Eso lo trataba de compensar con un diseño ágil entre “moderno” y retro. Para los títulos más importante utilicé una tipografía que emulaba el antiguo tipo de metal maltratado, golpeado; y en los subtítulos usé una fuente clara, limpia, alargada, de bordes estilizados. La combinación creo que era buena. Invitaba a la lectura.
Por otro lado ningún título era serio. En todos había una señalada intención escandalosa, quizás exagerada, al estilo de la prensa amarillista, aunque en este caso se trataba más bien de un juego visual.
Escogí un nombre provocador para la revista. Un nombre con el que quise sintetizar una vieja tradición entre algunos de mis lectores.
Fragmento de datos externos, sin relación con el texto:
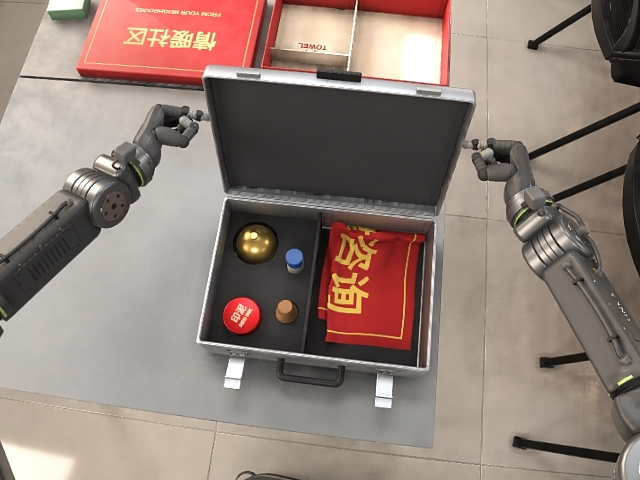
El Naco Postmoderno, la llamé.
¿Por qué ese nombre?
Porque  en algún momento de la infancia o adolescencia mis hermanos y yo comenzamos a nombrarnos Nacos en nuestras conversaciones. Al principio –creo- con un sentido peyorativo, sobajador. Y luego, por la costumbre, se convirtió en un término familiar, tan cordial como decir “mano” “manito” o “carnal”.
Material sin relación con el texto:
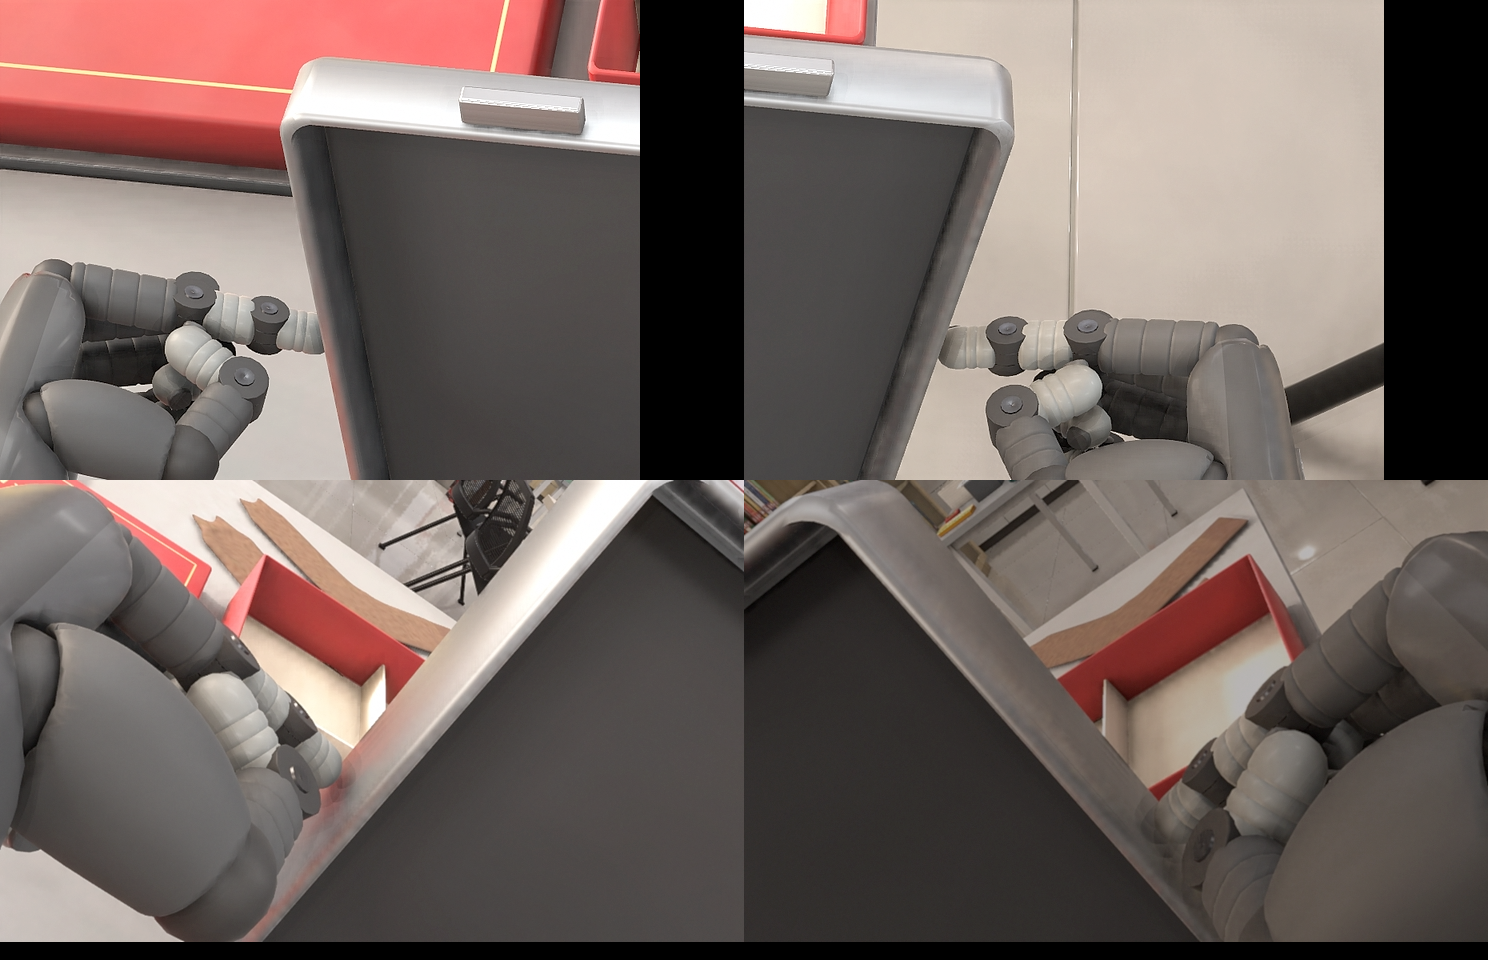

Tan común fue entre nosotros que cuando nuestras hermanas lo comenzaron a usar, ya el vocablo “Naco” se transformó en una especie de símbolo familiar. Una característica de los monroyes.
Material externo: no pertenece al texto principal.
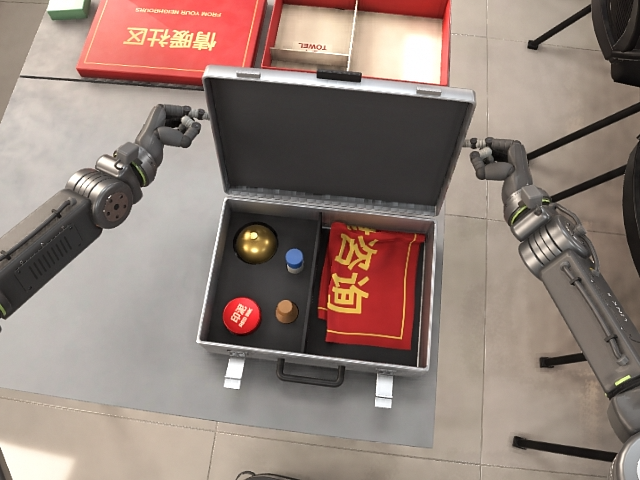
¿Y qué tiene que ver la familia con esta revista?
Es que el Naco Posmoderno era una revista para mi familia solamente.
La idea la tomé del padre de Marco, mi amigo. Un día que estuve en su casa vi que su papá traía la revista en sus manos y ahí me enteré de su labor de periodismo familiar. Unos años después publiqué El Naco.
Fue tan fuerte la influencia de El Naco, que aún hoy- quince años desde aquel entonces- varios familiares lo recuerdan y me instan a volver a publicarlo.
Ahora estoy ojeando algunos de esos ejemplares y mi cerebro va de una amarga tristeza a una nostalgia reprimida.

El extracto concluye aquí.